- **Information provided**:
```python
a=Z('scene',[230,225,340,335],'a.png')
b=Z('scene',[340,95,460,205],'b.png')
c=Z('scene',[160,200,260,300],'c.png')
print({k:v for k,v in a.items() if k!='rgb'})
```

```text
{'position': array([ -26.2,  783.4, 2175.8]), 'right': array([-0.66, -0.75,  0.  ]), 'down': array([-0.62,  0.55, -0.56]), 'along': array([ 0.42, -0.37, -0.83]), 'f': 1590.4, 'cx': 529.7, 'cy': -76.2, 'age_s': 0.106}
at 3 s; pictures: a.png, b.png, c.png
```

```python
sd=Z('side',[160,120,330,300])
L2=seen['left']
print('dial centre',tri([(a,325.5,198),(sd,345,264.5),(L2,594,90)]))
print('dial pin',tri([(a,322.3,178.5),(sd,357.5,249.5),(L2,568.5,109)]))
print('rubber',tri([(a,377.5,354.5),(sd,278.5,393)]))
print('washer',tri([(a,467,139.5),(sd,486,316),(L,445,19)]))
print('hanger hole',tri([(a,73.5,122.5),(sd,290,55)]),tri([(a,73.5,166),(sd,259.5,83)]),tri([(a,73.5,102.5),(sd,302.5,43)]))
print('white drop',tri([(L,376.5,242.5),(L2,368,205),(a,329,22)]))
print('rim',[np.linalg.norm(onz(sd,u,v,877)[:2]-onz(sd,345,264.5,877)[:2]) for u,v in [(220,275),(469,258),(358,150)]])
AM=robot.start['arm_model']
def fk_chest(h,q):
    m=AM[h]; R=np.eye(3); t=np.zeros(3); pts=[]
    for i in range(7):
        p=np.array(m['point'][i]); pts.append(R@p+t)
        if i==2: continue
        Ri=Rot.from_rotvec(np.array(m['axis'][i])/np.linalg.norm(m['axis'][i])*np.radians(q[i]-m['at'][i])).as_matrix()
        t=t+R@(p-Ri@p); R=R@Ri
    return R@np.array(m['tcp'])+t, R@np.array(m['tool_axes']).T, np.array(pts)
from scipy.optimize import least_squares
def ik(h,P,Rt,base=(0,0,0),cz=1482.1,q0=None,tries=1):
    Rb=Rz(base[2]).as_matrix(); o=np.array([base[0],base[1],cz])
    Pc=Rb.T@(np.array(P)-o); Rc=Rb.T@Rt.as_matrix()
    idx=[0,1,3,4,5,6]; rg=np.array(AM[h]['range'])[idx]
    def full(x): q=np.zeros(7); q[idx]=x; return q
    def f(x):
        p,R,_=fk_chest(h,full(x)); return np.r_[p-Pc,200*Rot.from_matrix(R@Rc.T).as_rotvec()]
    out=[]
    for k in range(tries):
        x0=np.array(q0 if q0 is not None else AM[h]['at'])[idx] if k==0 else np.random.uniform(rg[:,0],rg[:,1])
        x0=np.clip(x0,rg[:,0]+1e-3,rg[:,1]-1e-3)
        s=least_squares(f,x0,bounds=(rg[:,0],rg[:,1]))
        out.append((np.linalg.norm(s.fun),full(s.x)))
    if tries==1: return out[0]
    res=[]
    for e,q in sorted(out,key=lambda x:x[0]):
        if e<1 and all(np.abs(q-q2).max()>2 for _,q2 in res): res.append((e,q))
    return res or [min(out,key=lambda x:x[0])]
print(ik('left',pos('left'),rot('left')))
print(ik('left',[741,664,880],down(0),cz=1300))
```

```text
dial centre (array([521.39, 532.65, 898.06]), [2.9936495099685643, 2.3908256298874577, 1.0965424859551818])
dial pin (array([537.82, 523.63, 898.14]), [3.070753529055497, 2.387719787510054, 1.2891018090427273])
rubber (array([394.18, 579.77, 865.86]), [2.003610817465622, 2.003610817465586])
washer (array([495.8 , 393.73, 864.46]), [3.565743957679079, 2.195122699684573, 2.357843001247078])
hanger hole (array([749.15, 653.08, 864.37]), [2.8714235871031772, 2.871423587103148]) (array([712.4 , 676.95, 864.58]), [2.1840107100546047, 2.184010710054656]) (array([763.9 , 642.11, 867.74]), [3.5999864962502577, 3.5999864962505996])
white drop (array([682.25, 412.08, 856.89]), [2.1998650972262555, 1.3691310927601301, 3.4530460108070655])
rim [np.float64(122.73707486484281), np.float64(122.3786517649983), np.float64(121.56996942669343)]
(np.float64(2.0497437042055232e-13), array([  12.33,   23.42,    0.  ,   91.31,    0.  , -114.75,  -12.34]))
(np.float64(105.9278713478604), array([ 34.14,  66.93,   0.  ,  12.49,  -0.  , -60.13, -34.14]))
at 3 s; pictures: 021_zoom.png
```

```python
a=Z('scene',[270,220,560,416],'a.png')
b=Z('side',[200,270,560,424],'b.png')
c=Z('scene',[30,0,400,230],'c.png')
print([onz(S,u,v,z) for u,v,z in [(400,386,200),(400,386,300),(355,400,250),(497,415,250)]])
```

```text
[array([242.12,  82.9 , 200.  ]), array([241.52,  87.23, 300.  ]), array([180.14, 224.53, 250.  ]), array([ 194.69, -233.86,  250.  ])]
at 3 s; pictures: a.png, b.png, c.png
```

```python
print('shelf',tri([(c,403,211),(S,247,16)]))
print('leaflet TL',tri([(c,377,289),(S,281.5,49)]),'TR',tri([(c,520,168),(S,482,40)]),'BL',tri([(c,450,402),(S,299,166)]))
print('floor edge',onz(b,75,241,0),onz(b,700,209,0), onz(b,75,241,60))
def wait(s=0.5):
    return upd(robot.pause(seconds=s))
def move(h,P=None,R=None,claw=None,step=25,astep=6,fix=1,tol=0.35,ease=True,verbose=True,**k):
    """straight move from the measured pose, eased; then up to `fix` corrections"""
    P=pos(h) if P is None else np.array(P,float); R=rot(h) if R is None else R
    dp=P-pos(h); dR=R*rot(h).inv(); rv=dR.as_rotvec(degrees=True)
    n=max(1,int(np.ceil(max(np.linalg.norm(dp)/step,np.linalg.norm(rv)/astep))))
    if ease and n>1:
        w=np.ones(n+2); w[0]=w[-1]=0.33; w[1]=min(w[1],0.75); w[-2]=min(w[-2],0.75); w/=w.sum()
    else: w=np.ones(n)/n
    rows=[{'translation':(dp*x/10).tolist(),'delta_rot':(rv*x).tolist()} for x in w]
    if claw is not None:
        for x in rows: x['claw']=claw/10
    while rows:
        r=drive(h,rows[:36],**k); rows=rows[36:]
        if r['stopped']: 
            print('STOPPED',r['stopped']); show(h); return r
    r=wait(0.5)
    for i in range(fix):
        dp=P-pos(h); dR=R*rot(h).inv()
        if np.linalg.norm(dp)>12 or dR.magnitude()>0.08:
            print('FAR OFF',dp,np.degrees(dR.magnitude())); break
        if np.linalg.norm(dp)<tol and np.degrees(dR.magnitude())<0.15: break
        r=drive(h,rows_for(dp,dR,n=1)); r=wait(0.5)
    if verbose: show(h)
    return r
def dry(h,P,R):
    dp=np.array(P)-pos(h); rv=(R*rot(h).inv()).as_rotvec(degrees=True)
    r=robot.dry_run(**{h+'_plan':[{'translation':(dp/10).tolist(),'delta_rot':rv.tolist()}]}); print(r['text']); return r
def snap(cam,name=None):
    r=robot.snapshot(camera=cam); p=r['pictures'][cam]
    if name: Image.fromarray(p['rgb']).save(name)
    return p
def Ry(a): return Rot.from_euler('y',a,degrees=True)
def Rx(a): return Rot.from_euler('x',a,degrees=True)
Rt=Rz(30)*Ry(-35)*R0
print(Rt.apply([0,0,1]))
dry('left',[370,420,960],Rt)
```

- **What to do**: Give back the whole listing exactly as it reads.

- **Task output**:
```python
a=Z('scene',[230,225,340,335],'a.png')
b=Z('scene',[340,95,460,205],'b.png')
c=Z('scene',[160,200,260,300],'c.png')
print({k:v for k,v in a.items() if k!='rgb'})
```

```text
{'position': array([ -26.2,  783.4, 2175.8]), 'right': array([-0.66, -0.75,  0.  ]), 'down': array([-0.62,  0.55, -0.56]), 'along': array([ 0.42, -0.37, -0.83]), 'f': 1590.4, 'cx': 529.7, 'cy': -76.2, 'age_s': 0.106}
at 3 s; pictures: a.png, b.png, c.png
```

```python
sd=Z('side',[160,120,330,300])
L2=seen['left']
print('dial centre',tri([(a,325.5,198),(sd,345,264.5),(L2,594,90)]))
print('dial pin',tri([(a,322.3,178.5),(sd,357.5,249.5),(L2,568.5,109)]))
print('rubber',tri([(a,377.5,354.5),(sd,278.5,393)]))
print('washer',tri([(a,467,139.5),(sd,486,316),(L,445,19)]))
print('hanger hole',tri([(a,73.5,122.5),(sd,290,55)]),tri([(a,73.5,166),(sd,259.5,83)]),tri([(a,73.5,102.5),(sd,302.5,43)]))
print('white drop',tri([(L,376.5,242.5),(L2,368,205),(a,329,22)]))
print('rim',[np.linalg.norm(onz(sd,u,v,877)[:2]-onz(sd,345,264.5,877)[:2]) for u,v in [(220,275),(469,258),(358,150)]])
AM=robot.start['arm_model']
def fk_chest(h,q):
    m=AM[h]; R=np.eye(3); t=np.zeros(3); pts=[]
    for i in range(7):
        p=np.array(m['point'][i]); pts.append(R@p+t)
        if i==2: continue
        Ri=Rot.from_rotvec(np.array(m['axis'][i])/np.linalg.norm(m['axis'][i])*np.radians(q[i]-m['at'][i])).as_matrix()
        t=t+R@(p-Ri@p); R=R@Ri
    return R@np.array(m['tcp'])+t, R@np.array(m['tool_axes']).T, np.array(pts)
from scipy.optimize import least_squares
def ik(h,P,Rt,base=(0,0,0),cz=1482.1,q0=None,tries=1):
    Rb=Rz(base[2]).as_matrix(); o=np.array([base[0],base[1],cz])
    Pc=Rb.T@(np.array(P)-o); Rc=Rb.T@Rt.as_matrix()
    idx=[0,1,3,4,5,6]; rg=np.array(AM[h]['range'])[idx]
    def full(x): q=np.zeros(7); q[idx]=x; return q
    def f(x):
        p,R,_=fk_chest(h,full(x)); return np.r_[p-Pc,200*Rot.from_matrix(R@Rc.T).as_rotvec()]
    out=[]
    for k in range(tries):
        x0=np.array(q0 if q0 is not None else AM[h]['at'])[idx] if k==0 else np.random.uniform(rg[:,0],rg[:,1])
        x0=np.clip(x0,rg[:,0]+1e-3,rg[:,1]-1e-3)
        s=least_squares(f,x0,bounds=(rg[:,0],rg[:,1]))
        out.append((np.linalg.norm(s.fun),full(s.x)))
    if tries==1: return out[0]
    res=[]
    for e,q in sorted(out,key=lambda x:x[0]):
        if e<1 and all(np.abs(q-q2).max()>2 for _,q2 in res): res.append((e,q))
    return res or [min(out,key=lambda x:x[0])]
print(ik('left',pos('left'),rot('left')))
print(ik('left',[741,664,880],down(0),cz=1300))
```

```text
dial centre (array([521.39, 532.65, 898.06]), [2.9936495099685643, 2.3908256298874577, 1.0965424859551818])
dial pin (array([537.82, 523.63, 898.14]), [3.070753529055497, 2.387719787510054, 1.2891018090427273])
rubber (array([394.18, 579.77, 865.86]), [2.003610817465622, 2.003610817465586])
washer (array([495.8 , 393.73, 864.46]), [3.565743957679079, 2.195122699684573, 2.357843001247078])
hanger hole (array([749.15, 653.08, 864.37]), [2.8714235871031772, 2.871423587103148]) (array([712.4 , 676.95, 864.58]), [2.1840107100546047, 2.184010710054656]) (array([763.9 , 642.11, 867.74]), [3.5999864962502577, 3.5999864962505996])
white drop (array([682.25, 412.08, 856.89]), [2.1998650972262555, 1.3691310927601301, 3.4530460108070655])
rim [np.float64(122.73707486484281), np.float64(122.3786517649983), np.float64(121.56996942669343)]
(np.float64(2.0497437042055232e-13), array([  12.33,   23.42,    0.  ,   91.31,    0.  , -114.75,  -12.34]))
(np.float64(105.9278713478604), array([ 34.14,  66.93,   0.  ,  12.49,  -0.  , -60.13, -34.14]))
at 3 s; pictures: 021_zoom.png
```

```python
a=Z('scene',[270,220,560,416],'a.png')
b=Z('side',[200,270,560,424],'b.png')
c=Z('scene',[30,0,400,230],'c.png')
print([onz(S,u,v,z) for u,v,z in [(400,386,200),(400,386,300),(355,400,250),(497,415,250)]])
```

```text
[array([242.12,  82.9 , 200.  ]), array([241.52,  87.23, 300.  ]), array([180.14, 224.53, 250.  ]), array([ 194.69, -233.86,  250.  ])]
at 3 s; pictures: a.png, b.png, c.png
```

```python
print('shelf',tri([(c,403,211),(S,247,16)]))
print('leaflet TL',tri([(c,377,289),(S,281.5,49)]),'TR',tri([(c,520,168),(S,482,40)]),'BL',tri([(c,450,402),(S,299,166)]))
print('floor edge',onz(b,75,241,0),onz(b,700,209,0), onz(b,75,241,60))
def wait(s=0.5):
    return upd(robot.pause(seconds=s))
def move(h,P=None,R=None,claw=None,step=25,astep=6,fix=1,tol=0.35,ease=True,verbose=True,**k):
    """straight move from the measured pose, eased; then up to `fix` corrections"""
    P=pos(h) if P is None else np.array(P,float); R=rot(h) if R is None else R
    dp=P-pos(h); dR=R*rot(h).inv(); rv=dR.as_rotvec(degrees=True)
    n=max(1,int(np.ceil(max(np.linalg.norm(dp)/step,np.linalg.norm(rv)/astep))))
    if ease and n>1:
        w=np.ones(n+2); w[0]=w[-1]=0.33; w[1]=min(w[1],0.75); w[-2]=min(w[-2],0.75); w/=w.sum()
    else: w=np.ones(n)/n
    rows=[{'translation':(dp*x/10).tolist(),'delta_rot':(rv*x).tolist()} for x in w]
    if claw is not None:
        for x in rows: x['claw']=claw/10
    while rows:
        r=drive(h,rows[:36],**k); rows=rows[36:]
        if r['stopped']: 
            print('STOPPED',r['stopped']); show(h); return r
    r=wait(0.5)
    for i in range(fix):
        dp=P-pos(h); dR=R*rot(h).inv()
        if np.linalg.norm(dp)>12 or dR.magnitude()>0.08:
            print('FAR OFF',dp,np.degrees(dR.magnitude())); break
        if np.linalg.norm(dp)<tol and np.degrees(dR.magnitude())<0.15: break
        r=drive(h,rows_for(dp,dR,n=1)); r=wait(0.5)
    if verbose: show(h)
    return r
def dry(h,P,R):
    dp=np.array(P)-pos(h); rv=(R*rot(h).inv()).as_rotvec(degrees=True)
    r=robot.dry_run(**{h+'_plan':[{'translation':(dp/10).tolist(),'delta_rot':rv.tolist()}]}); print(r['text']); return r
def snap(cam,name=None):
    r=robot.snapshot(camera=cam); p=r['pictures'][cam]
    if name: Image.fromarray(p['rgb']).save(name)
    return p
def Ry(a): return Rot.from_euler('y',a,degrees=True)
def Rx(a): return Rot.from_euler('x',a,degrees=True)
Rt=Rz(30)*Ry(-35)*R0
print(Rt.apply([0,0,1]))
dry('left',[370,420,960],Rt)
```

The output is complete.